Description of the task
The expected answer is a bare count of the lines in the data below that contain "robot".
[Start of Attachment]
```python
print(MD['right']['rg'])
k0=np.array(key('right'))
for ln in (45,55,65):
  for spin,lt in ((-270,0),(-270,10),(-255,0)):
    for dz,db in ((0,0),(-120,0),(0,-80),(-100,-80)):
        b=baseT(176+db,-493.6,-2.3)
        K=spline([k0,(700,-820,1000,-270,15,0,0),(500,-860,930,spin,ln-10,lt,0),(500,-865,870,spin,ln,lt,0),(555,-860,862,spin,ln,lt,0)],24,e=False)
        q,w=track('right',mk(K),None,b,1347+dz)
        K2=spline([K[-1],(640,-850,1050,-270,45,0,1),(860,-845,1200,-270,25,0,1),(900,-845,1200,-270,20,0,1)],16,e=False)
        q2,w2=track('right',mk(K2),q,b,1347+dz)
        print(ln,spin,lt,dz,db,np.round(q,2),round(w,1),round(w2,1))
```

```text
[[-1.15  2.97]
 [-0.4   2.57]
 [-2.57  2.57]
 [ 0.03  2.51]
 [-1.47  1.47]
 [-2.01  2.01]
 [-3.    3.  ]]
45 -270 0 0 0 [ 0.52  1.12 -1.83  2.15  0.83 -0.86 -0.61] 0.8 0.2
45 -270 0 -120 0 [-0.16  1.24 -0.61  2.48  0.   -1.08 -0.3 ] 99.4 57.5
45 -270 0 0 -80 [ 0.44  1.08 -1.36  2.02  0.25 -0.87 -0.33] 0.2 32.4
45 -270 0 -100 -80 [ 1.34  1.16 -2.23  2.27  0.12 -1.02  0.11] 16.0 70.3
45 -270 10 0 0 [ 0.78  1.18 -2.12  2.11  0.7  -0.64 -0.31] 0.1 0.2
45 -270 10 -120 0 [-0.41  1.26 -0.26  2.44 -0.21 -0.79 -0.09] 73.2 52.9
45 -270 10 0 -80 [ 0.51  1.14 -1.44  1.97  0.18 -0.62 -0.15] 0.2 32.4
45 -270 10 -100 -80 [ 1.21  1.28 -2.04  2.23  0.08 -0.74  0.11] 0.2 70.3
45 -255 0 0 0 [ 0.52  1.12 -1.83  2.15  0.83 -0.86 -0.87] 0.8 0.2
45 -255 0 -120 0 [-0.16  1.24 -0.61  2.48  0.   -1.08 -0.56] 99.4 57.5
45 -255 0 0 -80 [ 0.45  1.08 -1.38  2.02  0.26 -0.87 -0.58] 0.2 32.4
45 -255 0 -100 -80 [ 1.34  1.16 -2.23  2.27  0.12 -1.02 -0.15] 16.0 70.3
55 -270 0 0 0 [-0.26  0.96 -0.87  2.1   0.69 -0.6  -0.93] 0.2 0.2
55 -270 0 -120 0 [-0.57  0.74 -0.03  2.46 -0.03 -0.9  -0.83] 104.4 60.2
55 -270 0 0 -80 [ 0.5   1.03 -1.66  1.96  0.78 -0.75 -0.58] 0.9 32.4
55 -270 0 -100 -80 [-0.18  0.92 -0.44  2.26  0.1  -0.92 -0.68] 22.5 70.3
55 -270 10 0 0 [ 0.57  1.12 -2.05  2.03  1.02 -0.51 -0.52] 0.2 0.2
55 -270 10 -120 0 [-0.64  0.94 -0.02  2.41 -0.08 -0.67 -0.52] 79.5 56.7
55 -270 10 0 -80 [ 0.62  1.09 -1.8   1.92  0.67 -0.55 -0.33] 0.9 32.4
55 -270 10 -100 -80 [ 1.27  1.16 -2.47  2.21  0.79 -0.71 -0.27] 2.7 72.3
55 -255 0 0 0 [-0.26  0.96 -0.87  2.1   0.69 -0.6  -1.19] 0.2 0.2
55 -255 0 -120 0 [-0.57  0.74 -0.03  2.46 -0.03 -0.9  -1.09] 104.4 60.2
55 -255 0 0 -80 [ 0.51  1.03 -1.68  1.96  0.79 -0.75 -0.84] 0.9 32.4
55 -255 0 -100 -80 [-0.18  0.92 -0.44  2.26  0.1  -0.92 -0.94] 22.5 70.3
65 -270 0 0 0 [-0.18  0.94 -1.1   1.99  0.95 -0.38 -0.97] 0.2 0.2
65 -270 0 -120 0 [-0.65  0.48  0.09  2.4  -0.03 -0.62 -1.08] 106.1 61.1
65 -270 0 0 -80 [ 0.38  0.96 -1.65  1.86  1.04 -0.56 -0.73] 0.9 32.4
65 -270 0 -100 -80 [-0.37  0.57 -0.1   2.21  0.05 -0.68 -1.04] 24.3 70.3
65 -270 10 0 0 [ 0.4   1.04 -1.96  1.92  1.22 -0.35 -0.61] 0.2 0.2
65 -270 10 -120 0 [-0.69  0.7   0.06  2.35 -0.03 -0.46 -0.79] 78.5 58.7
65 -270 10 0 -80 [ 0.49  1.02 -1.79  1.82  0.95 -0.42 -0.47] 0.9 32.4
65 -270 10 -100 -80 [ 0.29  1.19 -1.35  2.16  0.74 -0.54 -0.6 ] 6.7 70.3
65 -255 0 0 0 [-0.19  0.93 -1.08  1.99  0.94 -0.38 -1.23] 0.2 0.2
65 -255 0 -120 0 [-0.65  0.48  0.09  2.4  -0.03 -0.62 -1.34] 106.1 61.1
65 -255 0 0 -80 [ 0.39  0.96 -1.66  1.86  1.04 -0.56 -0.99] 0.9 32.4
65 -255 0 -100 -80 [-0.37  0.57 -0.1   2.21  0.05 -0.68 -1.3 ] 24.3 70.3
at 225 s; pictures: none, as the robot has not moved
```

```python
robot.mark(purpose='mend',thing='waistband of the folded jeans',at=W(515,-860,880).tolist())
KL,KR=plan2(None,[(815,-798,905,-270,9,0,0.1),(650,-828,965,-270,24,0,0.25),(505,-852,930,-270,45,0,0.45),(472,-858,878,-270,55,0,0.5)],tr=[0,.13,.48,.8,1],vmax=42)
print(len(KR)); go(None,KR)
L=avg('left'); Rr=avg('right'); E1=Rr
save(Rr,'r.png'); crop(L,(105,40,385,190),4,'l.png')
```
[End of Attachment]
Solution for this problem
2